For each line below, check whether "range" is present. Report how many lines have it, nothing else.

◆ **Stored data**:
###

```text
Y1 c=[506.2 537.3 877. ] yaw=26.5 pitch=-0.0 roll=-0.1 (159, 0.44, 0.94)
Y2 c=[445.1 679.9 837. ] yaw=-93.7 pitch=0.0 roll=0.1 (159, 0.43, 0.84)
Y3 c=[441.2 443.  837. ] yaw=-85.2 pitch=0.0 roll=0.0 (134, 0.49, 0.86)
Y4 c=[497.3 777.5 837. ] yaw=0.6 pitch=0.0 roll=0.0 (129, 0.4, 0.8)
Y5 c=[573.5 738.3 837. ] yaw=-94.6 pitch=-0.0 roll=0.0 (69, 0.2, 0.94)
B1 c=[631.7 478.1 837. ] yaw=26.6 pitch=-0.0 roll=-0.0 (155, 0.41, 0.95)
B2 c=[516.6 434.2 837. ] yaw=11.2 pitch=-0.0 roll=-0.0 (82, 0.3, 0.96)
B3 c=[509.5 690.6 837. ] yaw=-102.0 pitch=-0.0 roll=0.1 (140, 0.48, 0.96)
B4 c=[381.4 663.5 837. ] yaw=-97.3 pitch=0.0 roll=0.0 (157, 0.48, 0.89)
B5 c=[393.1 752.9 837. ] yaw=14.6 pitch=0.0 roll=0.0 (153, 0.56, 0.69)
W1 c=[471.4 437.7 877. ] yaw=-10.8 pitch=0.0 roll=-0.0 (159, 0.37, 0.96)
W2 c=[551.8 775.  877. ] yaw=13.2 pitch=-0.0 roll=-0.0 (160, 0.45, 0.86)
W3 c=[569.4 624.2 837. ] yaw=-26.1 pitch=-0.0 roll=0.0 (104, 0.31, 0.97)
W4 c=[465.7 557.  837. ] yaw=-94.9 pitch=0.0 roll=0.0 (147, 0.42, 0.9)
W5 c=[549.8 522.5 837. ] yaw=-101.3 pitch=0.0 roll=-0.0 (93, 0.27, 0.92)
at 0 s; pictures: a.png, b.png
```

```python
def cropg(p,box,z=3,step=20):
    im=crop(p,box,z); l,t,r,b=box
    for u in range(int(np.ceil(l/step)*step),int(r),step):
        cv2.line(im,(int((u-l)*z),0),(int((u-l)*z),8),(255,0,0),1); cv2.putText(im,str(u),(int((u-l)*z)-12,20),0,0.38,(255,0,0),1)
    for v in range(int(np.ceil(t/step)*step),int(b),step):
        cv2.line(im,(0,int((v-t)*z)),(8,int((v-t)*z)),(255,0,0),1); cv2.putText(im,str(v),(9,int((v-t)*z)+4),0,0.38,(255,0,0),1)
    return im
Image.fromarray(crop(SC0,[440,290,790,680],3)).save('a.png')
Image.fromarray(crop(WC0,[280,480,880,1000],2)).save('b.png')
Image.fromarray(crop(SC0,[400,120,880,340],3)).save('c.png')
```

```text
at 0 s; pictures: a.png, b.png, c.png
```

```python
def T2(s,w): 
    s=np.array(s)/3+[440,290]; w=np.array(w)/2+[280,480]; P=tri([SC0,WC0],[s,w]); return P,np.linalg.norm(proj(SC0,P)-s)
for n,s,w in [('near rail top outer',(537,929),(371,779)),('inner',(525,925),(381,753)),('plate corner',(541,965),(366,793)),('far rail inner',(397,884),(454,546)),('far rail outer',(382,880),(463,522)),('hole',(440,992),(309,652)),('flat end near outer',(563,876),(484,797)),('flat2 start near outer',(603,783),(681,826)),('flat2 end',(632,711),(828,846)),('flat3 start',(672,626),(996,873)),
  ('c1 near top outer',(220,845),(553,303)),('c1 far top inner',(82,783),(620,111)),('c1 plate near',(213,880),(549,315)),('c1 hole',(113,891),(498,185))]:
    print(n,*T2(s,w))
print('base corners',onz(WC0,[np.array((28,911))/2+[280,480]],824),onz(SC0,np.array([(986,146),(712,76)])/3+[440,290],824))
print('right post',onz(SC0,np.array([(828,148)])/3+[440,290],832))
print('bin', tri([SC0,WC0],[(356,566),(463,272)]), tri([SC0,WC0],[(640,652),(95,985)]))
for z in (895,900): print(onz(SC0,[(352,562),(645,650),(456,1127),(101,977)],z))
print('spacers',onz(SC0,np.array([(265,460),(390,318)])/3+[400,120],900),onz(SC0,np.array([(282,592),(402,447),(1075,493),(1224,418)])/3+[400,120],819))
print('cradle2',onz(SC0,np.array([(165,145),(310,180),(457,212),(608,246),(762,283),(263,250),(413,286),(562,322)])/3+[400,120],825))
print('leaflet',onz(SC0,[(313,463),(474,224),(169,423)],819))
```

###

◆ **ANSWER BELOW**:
2